In my last post, I said that Adventure Photography doesn’t get much attention; however, based on all of your feedback and reactions it seems I may have been mistaken. Perhaps it’s just quiet attention? Regardless, I wanted to go ahead and compile a second list because, as I said in the first post (and as many of you pointed out) there were clearly some people missing.
This happened for a number of reasons, the most common being limited communication due to shoot schedules. But now, with a little more time for people to respond, I’ve been able to rectify the problem and include a lot of the great photographers that got left out the first time. So without further ado, here are nine more adventure sports photographers you should check out.
Forest Woodward is a photographer I really wanted to include on my first list, but thanks to his hectic travel schedule, I was unable to get in touch with him before the first post went live.
Once you’ve seen Forest’s photos you’ll immediately understand why he’s here. His photos are an intoxicating testament to the allure of the outdoors and that primitive craving for adventure many of us seek in nature. Looking at his photos, you immediately feel motivated to go outside and get to living.
One of my personal favorite photographers, Matt Georges has been helping to elevate snowboarding photography for years now. Matt is somehow able to achieve what every photographer dreams of: marrying concept and framing with the perfect moment to capture a photo that is stunning and yet appears effortless.
His work is simultaneously beautiful and thrilling, thus perfectly capturing what it’s like to venture out into the wilderness and tear down a mountain at break-neck speed.
There’s a level of detail in Krystle Wright‘s work that goes beyond your eyes and engages your other senses. It provides a soundtrack and scent to her work, sometimes even a taste.

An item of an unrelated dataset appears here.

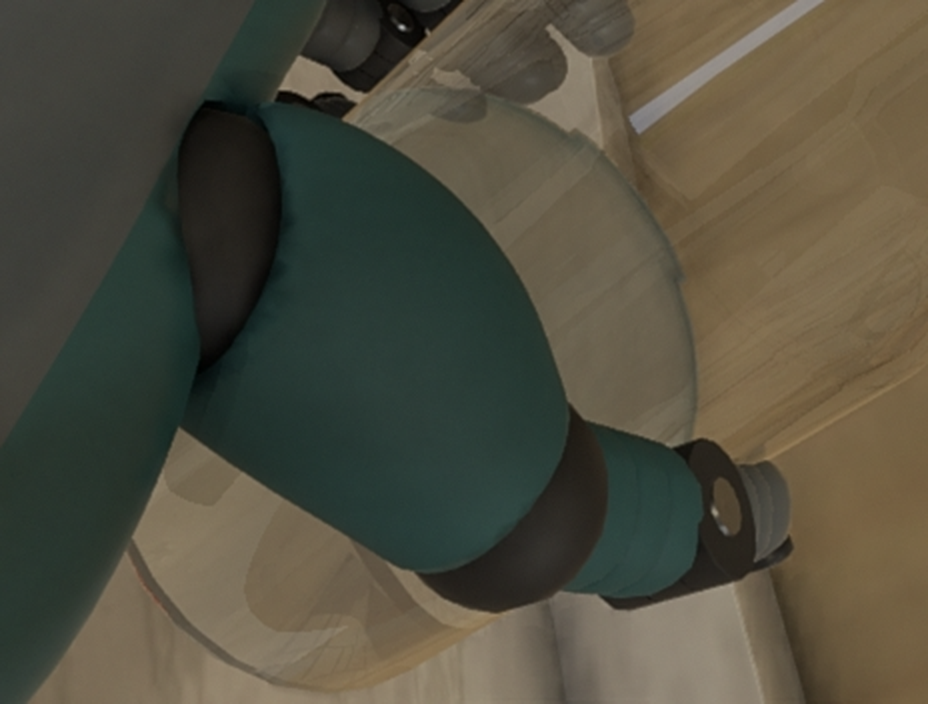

When you see the wind surfer carving across the ocean currents, you can taste the salt water being spewed into the air and hear the nearly deafening ocean breeze scraping your ear drums as you’re pulled along the coast. Krystle’s photos go beyond capturing a moment, the put you right in the midst of an experience.

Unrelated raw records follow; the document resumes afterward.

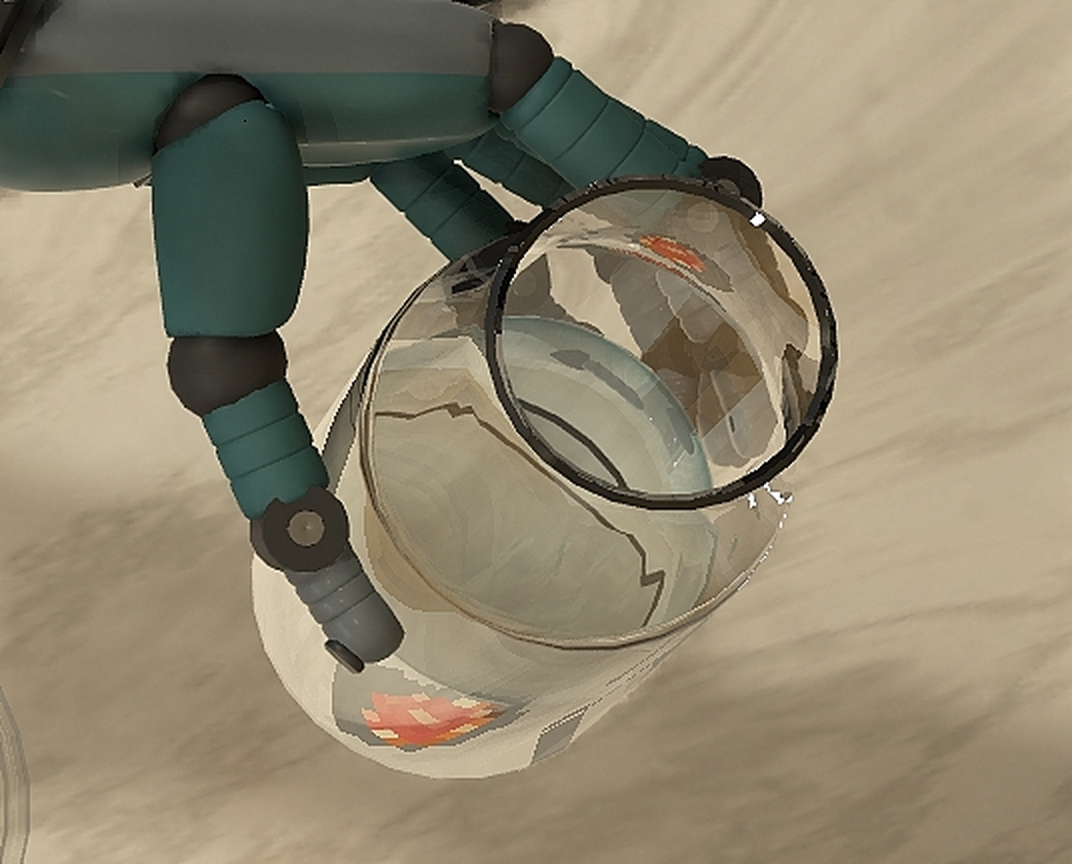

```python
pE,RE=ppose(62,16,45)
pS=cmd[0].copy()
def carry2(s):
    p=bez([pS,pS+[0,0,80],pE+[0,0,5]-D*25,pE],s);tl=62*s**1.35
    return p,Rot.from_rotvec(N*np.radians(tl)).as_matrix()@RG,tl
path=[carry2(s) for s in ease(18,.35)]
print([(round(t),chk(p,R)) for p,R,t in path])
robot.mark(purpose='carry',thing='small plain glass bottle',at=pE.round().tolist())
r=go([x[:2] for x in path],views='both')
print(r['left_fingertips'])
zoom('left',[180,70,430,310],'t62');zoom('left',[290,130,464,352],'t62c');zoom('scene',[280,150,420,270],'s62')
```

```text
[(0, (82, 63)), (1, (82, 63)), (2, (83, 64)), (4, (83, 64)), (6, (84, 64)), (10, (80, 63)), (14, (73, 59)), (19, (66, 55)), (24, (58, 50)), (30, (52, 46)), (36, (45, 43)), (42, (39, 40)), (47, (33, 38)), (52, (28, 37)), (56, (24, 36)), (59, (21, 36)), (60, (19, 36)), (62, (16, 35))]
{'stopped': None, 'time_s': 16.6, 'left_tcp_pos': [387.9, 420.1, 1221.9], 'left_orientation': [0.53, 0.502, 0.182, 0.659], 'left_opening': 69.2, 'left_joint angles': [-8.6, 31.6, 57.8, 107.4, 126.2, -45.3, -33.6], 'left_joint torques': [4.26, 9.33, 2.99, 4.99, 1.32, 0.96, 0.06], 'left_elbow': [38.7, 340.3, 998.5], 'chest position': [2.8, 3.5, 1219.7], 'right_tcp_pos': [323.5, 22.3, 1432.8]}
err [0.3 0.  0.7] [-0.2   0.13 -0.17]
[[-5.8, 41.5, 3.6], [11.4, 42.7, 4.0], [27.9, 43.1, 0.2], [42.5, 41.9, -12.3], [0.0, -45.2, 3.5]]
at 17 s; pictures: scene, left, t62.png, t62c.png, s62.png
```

As cliché as it may sound, if you had to describe Dan Carr‘s work in one word, that word would likely be ‘majestic.’ I choose this description because his photos tend to have a very sleek and put-together quality to them, and yet he manages to capture this without sacrificing the honesty and integrity of the moment. Essentially, Dan captures the best of both worlds, and puts a lot of other photographers to shame in the process.
One of the best things about skateboarding is the legacy it’s left as it’s become a powerful force in modern culture. If you look back at the underground roots of the sport, there’s a DIY aesthetic that’s so pure in its intent and conviction that it’s no wonder the spirit of skateboarding culture has infected so many aspects of society. From modern vernacular to design, skateboarding has become a powerful part of daily life in sometimes invisible ways.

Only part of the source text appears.